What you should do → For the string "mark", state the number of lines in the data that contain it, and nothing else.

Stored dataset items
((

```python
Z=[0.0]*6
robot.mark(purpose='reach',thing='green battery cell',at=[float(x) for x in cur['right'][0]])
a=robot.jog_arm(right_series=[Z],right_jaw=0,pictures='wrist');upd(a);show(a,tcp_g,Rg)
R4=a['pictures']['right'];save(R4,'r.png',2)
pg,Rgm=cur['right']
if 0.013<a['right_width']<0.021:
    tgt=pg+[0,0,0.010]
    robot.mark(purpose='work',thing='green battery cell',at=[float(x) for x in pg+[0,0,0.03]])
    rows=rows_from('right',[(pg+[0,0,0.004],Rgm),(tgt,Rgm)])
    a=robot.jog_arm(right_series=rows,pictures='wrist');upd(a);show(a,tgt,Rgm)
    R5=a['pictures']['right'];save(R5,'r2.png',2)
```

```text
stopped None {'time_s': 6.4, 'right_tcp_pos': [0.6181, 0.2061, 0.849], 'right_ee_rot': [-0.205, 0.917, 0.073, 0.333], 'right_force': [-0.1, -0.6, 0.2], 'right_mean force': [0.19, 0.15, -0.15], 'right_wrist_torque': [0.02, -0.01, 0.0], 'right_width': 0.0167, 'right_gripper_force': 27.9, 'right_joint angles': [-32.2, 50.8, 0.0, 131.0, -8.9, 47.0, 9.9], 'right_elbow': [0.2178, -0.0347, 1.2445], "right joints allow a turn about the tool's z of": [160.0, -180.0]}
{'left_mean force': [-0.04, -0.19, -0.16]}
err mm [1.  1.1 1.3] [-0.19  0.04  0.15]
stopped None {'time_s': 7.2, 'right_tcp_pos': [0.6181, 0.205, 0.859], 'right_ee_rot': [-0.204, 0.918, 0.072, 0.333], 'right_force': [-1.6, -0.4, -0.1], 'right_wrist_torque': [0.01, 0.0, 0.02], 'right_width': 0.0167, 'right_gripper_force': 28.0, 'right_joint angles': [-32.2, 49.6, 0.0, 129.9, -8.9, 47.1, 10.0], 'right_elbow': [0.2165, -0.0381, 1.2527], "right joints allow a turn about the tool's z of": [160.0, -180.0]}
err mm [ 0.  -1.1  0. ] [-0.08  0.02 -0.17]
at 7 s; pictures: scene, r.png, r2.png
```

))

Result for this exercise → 2